Para Avery Ng, que presidiu até ao início de Março à Liga dos Social-Democratas, um movimento tido como “radical” por Pequim, a imposição da lei na maior das Regiões Administrativas Especiais chinesas constitui, antes de mais, uma afronta à Lei Básica e ao direito dos residentes de Hong Kong de se pronunciarem sobre o próprio futuro. 

“Esta decisão contorna e ignora a Lei Básica. Mas mais do que isso, despreza e desconsidera o Estado de Direito ao permitir que as leis chinesas sejam aplicadas em Hong Kong”, sustenta o ativista, de 43 anos, durante uma entrevista ao PLATAFORMA por via telefónica. 

“O âmbito da Lei ainda é muito incerto, mas tememos que venha a ser usada para suprimir toda e qualquer voz da oposição. Na China, as leis contra a subversão têm sido usadas pelo Partido Comunista para prender dissidentes, mesmo que não tenham feito mais do que expressar opinião. Se esta lei for introduzida vai mergulhar a sociedade de Hong Kong numa nova era de medo e de incerteza e vai, muito certamente, ter um impacto adverso tanto na economia, como no estatuto de Hong Kong como centro financeiro internacional”, sustenta Avery Ng.

A legislação, considera o analista Larry So, vai inevitavelmente cercear direitos como a liberdade de expressão ou a liberdade de imprensa e dotar as autoridades de Hong Kong de legitimidade e mecanismos legais para suprimir os protestos no território, sobretudo os mais violentos: “O Governo e polícia vão passar a dispor de razões mais fundamentadas para deter muitos destes manifestantes. Podem muito facilmente invocar esta lei, prendê-los e processá-los. A forma como muitos dos manifestantes mais jovens agem em Hong Kong e algumas das posições que advogam estão frontalmente contra o espírito da Lei da Segurança Nacional”, sustenta o académico, para quem o Governo chinês tem poder e autoridade para formular e impor a legislação que bem entender.

A mesma perspetiva é evocada por Jorge Neto Valente, que considera inequívoco o direito, por parte do Governo central e da Assembleia Nacional Popular, “de aprovar as leis que quiserem dentro do país” e de as aplicar em Hong Kong.
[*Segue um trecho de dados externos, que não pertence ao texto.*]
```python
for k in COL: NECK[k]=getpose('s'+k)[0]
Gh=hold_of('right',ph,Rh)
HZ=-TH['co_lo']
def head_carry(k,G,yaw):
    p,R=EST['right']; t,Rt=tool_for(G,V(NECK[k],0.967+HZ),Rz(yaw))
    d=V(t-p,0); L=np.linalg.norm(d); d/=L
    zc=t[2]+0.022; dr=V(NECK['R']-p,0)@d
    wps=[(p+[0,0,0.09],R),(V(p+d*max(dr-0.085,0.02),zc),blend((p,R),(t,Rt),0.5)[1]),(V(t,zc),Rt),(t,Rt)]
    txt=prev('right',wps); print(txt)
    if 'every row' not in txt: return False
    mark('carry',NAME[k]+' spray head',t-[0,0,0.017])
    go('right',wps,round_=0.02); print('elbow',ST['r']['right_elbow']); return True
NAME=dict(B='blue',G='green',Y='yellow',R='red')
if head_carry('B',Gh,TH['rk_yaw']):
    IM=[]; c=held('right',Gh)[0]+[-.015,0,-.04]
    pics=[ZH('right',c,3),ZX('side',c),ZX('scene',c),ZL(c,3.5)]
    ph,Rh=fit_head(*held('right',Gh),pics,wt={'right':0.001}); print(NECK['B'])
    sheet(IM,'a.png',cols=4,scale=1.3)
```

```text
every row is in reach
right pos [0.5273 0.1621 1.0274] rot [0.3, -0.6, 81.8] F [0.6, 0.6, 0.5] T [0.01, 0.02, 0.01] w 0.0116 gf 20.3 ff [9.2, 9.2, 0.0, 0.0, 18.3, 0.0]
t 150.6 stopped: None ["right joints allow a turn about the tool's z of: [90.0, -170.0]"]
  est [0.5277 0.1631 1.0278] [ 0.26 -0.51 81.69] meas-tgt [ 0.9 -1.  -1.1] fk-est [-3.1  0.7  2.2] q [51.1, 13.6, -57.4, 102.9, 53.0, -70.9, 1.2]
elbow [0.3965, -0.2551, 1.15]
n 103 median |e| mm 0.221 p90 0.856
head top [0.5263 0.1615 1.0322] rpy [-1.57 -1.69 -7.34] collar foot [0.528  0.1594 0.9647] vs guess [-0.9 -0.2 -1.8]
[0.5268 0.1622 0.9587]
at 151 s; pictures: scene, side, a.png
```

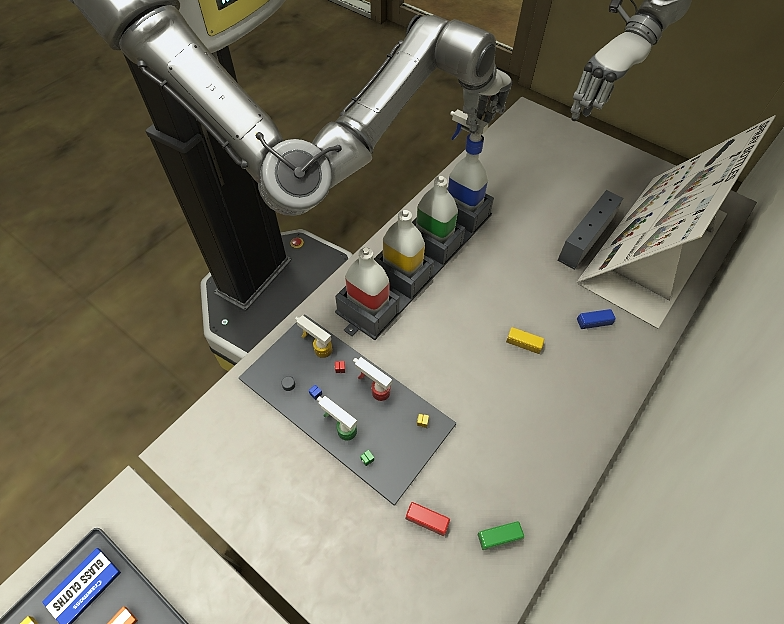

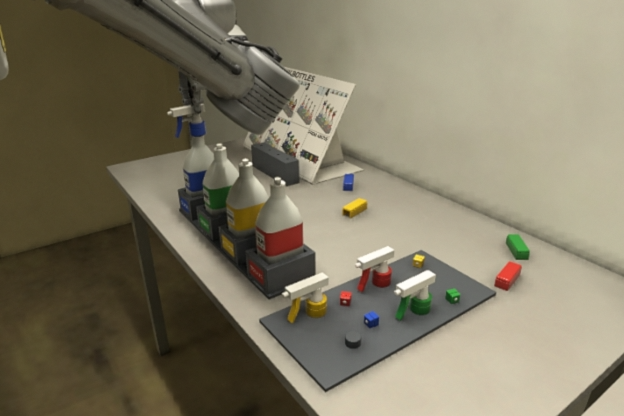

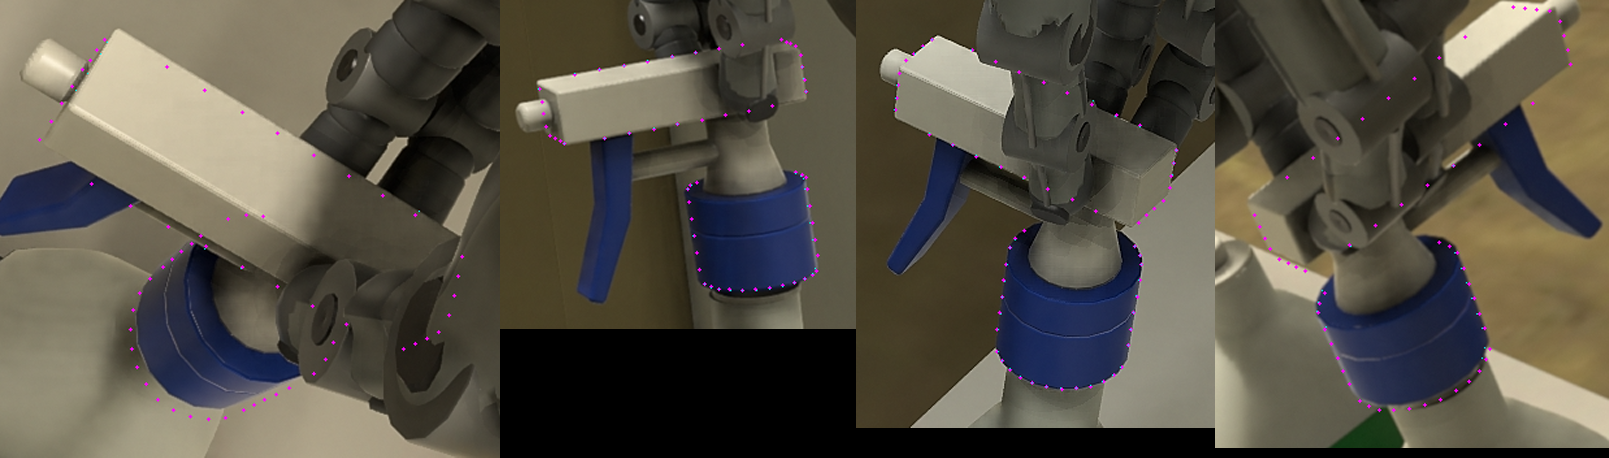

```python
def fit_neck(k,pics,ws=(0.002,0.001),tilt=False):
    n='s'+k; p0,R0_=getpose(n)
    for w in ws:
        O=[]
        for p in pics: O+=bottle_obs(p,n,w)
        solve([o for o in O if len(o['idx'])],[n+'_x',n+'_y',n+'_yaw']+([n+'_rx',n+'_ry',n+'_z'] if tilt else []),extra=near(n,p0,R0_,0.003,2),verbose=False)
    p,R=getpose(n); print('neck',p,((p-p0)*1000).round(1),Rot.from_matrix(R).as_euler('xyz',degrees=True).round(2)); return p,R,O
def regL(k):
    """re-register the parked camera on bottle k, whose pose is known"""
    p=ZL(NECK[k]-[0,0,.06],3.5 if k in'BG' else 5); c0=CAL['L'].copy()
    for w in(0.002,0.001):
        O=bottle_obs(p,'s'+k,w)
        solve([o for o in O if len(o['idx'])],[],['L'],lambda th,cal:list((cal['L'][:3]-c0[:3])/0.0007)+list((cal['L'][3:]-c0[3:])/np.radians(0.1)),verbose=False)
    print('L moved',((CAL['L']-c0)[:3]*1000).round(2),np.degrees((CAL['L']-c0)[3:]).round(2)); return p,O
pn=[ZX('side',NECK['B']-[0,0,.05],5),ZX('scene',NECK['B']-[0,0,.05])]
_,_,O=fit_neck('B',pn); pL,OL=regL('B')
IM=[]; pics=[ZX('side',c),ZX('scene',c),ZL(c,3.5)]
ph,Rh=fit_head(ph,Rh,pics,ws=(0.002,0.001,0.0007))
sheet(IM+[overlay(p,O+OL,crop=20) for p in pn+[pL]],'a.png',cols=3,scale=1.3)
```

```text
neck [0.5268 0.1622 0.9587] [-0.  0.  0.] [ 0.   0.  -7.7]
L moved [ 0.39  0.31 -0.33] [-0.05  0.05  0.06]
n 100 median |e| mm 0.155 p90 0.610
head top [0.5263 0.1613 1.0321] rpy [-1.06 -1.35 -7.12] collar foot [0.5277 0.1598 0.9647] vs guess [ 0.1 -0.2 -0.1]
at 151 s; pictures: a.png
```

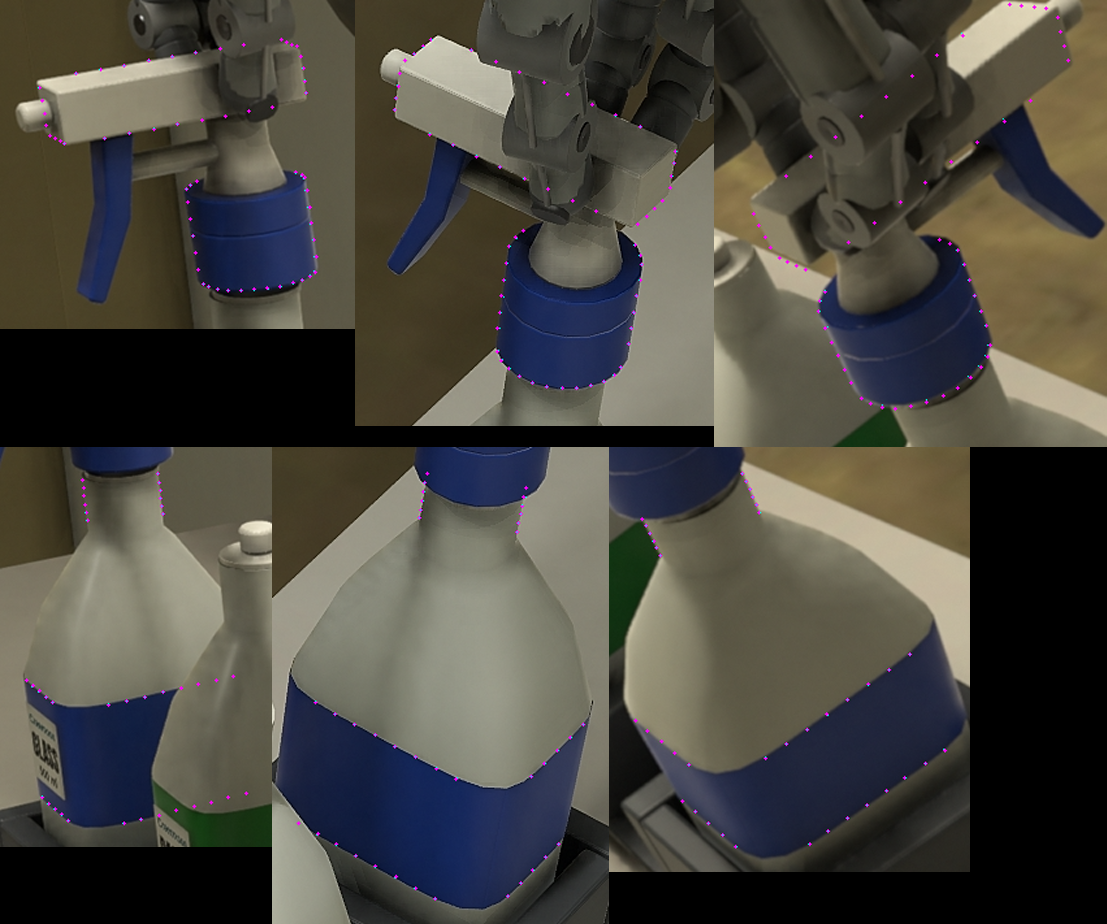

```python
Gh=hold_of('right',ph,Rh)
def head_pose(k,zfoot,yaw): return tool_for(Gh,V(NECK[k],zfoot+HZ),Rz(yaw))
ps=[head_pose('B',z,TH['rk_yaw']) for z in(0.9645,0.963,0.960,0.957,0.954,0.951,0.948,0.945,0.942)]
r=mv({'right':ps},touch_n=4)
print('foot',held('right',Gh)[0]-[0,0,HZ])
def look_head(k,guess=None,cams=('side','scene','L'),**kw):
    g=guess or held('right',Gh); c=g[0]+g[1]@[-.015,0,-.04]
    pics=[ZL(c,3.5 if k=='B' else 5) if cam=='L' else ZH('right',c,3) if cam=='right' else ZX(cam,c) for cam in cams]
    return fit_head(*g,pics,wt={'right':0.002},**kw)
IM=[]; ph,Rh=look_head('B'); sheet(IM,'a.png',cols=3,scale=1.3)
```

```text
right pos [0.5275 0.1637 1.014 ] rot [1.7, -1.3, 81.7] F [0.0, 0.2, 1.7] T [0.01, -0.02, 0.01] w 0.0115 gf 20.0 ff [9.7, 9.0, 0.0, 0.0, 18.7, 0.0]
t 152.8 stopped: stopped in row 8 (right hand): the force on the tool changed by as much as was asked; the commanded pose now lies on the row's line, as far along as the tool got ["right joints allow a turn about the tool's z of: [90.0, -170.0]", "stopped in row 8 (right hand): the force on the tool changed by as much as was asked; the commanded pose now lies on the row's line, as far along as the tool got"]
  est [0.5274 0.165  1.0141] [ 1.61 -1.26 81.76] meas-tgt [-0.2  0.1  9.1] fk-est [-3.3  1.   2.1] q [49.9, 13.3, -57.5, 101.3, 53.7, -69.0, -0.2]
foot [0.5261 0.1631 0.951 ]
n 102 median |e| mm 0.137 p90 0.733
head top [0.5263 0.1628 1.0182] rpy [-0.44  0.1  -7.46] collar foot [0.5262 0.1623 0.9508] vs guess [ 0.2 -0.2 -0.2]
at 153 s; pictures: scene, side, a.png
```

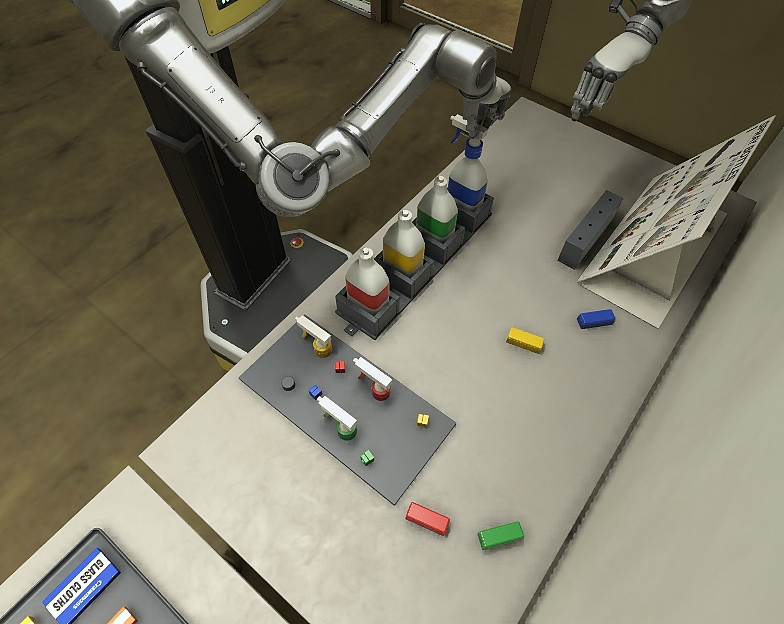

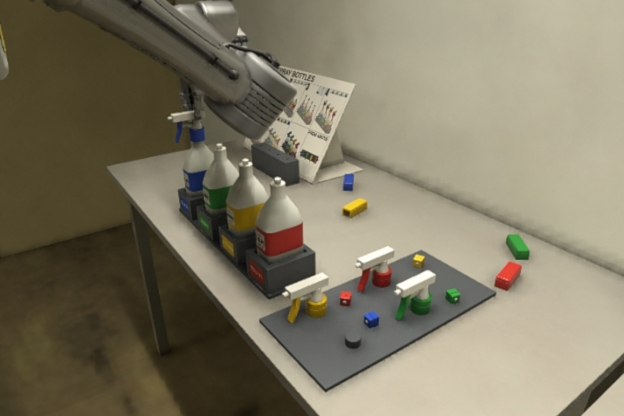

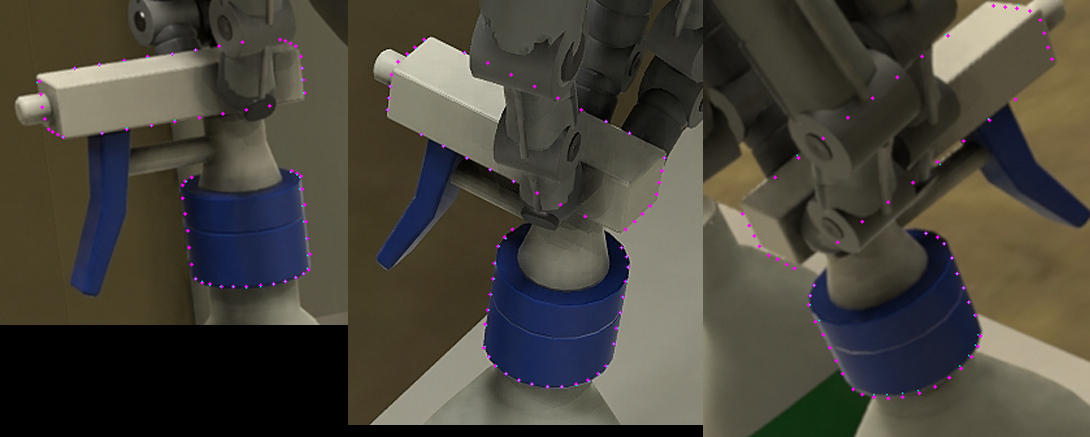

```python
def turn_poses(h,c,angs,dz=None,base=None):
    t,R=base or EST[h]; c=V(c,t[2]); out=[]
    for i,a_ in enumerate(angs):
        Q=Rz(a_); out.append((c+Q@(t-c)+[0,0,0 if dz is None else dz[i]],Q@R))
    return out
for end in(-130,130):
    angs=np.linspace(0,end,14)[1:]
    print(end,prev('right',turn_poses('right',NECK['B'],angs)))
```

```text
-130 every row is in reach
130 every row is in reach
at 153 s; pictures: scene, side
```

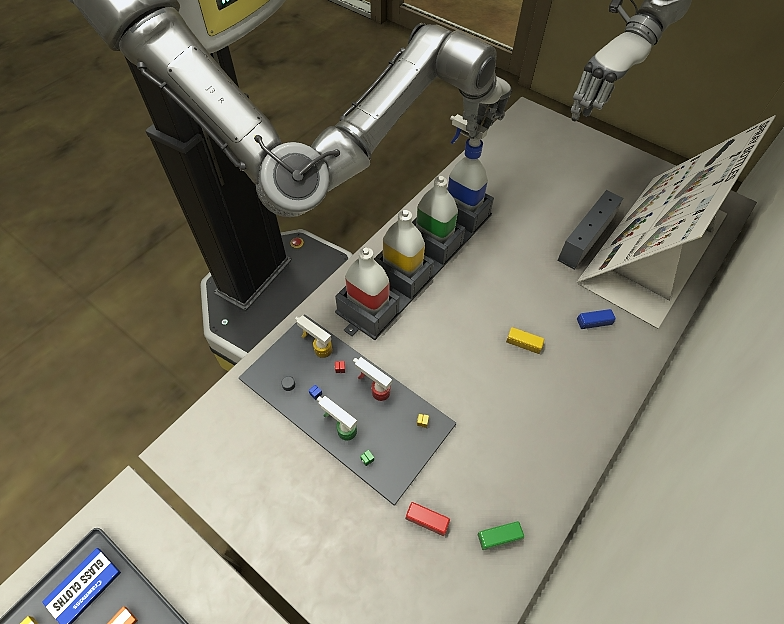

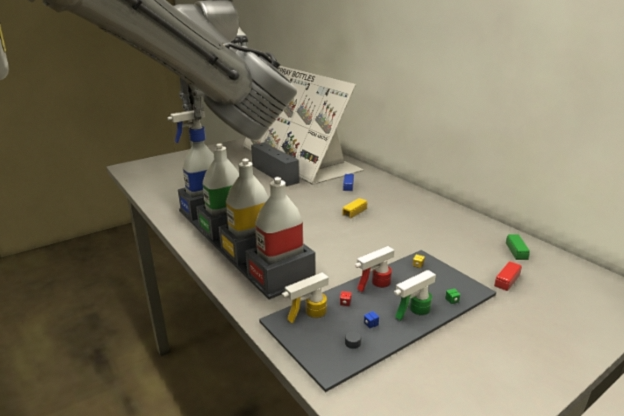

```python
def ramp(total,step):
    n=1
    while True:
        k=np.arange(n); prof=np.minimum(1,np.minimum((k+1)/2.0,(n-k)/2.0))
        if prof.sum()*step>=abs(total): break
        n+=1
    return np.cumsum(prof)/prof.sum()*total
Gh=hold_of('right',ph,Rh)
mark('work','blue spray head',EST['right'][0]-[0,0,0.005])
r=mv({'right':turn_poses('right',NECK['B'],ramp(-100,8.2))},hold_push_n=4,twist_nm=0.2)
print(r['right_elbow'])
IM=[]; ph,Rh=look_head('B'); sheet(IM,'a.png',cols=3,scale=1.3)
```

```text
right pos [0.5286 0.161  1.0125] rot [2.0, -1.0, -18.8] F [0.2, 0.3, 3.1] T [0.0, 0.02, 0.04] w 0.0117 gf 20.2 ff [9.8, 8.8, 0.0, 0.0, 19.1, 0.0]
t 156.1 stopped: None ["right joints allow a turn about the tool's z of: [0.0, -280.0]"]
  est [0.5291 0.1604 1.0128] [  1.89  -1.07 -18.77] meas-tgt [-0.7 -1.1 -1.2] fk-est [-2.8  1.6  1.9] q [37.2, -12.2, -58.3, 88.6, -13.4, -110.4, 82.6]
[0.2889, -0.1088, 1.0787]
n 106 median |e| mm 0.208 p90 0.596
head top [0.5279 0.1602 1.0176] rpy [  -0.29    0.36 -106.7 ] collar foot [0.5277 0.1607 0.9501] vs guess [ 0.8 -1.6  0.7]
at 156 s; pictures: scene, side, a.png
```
O presidente da Associação dos Advogados de Macau lamenta, contudo, que a opção de Pequim não tenha sido a de seguir o caminho previsto na Lei Básica: “Não sei se é o fim do segundo sistema, mas fico muito triste. Eu preferia que tivesse sido o Conselho Legislativo de Hong Kong a fazer a lei que lhe cumpria fazer, a lei associada ao Artigo 23”, defende o causídico. “O Governo Central resolveu ir para um ato que não está previsto na Lei Básica (…) Na minha opinião, preferia que fosse usado o Artigo 23, que é um comando que está na Lei Básica, do que vir por esse caminho, mas foi o caminho que as circunstâncias ditaram. Penso que não vai contribuir para a pacificação da sociedade de Hong Kong. E tenho pena”, admite o jurista.

Pequim defende que a imposição da lei visa combater a secessão, a subversão, a interferência estrangeira e o terrorismo e garante que o diploma vai afetar um pequeno número de residentes. As explicações não convencem Nathan Law, que garante que Hong Kong vai continuar a resistir: “Para ser sincero, todos estamos preocupados com o futuro, mas não é por estarmos preocupados que vamos deixar de lutar. Vamos persistir, nunca nos renderemos”, assegura o fundador do Demosistō.